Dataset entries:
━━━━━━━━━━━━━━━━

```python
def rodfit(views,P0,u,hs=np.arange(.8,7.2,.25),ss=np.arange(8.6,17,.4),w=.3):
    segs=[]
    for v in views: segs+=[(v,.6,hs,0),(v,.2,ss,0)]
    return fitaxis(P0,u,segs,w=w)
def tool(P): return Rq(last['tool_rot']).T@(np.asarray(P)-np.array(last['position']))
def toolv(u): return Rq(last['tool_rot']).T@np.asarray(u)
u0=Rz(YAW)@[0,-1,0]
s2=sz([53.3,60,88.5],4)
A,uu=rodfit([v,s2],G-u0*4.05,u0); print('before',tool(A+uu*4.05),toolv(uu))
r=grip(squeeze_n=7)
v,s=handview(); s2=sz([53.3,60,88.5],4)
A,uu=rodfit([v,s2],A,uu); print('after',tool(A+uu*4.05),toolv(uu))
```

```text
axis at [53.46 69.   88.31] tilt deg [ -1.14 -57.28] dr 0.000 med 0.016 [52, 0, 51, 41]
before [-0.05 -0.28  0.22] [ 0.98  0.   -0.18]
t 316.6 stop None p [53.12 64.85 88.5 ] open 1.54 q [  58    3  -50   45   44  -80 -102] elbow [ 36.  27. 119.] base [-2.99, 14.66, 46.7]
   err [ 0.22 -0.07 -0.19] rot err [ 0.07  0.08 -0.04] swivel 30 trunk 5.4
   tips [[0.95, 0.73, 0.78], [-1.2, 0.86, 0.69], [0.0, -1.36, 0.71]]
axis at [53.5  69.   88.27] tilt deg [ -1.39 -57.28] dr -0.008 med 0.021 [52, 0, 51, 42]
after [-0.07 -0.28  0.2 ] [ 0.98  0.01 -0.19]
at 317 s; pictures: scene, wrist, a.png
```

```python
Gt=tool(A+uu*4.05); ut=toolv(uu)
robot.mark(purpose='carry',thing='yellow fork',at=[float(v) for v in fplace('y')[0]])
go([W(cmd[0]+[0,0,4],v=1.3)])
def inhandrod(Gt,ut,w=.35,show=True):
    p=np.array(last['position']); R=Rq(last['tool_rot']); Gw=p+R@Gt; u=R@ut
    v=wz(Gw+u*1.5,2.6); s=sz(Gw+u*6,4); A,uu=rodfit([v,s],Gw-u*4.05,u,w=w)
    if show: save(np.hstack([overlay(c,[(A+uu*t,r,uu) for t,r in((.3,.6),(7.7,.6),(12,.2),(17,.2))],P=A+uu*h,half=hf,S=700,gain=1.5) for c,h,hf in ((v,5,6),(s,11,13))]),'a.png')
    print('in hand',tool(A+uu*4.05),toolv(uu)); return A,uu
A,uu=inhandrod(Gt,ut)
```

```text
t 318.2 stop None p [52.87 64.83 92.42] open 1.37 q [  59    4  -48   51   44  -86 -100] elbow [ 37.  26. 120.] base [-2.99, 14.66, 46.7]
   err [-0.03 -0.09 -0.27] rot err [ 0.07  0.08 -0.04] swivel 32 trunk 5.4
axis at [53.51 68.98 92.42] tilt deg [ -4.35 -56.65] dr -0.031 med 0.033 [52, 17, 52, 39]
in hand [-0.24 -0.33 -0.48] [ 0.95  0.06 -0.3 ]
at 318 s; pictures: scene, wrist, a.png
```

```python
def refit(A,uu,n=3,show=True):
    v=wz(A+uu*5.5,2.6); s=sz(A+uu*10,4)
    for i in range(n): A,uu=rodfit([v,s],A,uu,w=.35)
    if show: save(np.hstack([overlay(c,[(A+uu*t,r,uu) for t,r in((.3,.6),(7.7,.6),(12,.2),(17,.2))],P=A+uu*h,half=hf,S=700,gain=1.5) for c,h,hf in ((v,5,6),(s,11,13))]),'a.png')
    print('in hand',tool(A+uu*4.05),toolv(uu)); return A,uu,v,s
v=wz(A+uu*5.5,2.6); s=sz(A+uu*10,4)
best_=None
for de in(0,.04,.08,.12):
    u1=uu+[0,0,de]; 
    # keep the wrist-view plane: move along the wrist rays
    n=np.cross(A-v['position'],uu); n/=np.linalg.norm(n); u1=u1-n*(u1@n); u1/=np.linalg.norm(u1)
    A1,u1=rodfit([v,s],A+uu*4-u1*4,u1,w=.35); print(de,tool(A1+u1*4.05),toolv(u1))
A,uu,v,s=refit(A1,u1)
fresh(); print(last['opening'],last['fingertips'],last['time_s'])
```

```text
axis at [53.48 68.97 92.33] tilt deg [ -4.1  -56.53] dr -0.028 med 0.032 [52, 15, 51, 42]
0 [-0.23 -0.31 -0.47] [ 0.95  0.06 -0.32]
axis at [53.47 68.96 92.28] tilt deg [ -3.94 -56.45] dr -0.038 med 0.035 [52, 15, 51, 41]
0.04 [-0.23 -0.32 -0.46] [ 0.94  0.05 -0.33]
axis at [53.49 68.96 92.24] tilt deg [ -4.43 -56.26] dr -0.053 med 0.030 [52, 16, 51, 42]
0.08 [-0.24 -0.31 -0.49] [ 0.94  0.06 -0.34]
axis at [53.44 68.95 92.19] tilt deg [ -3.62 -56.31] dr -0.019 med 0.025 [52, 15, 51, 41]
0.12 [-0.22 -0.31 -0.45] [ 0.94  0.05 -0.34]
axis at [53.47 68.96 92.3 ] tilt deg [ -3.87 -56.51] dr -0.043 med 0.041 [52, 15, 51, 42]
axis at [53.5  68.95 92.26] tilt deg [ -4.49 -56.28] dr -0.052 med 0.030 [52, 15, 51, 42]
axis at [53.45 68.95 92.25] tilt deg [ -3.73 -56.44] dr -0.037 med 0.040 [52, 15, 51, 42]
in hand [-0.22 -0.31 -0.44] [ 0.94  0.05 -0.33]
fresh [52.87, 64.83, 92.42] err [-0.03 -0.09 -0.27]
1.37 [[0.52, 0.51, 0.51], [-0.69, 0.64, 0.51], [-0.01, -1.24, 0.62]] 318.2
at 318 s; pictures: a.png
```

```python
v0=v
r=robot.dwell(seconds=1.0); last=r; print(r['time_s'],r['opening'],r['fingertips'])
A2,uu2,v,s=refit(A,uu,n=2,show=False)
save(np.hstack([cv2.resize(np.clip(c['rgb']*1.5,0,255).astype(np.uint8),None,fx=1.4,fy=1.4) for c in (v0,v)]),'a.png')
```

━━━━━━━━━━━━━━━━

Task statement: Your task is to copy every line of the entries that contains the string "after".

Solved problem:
A,uu=rodfit([v,s2],A,uu); print('after',tool(A+uu*4.05),toolv(uu))
after [-0.07 -0.28  0.2 ] [ 0.98  0.01 -0.19]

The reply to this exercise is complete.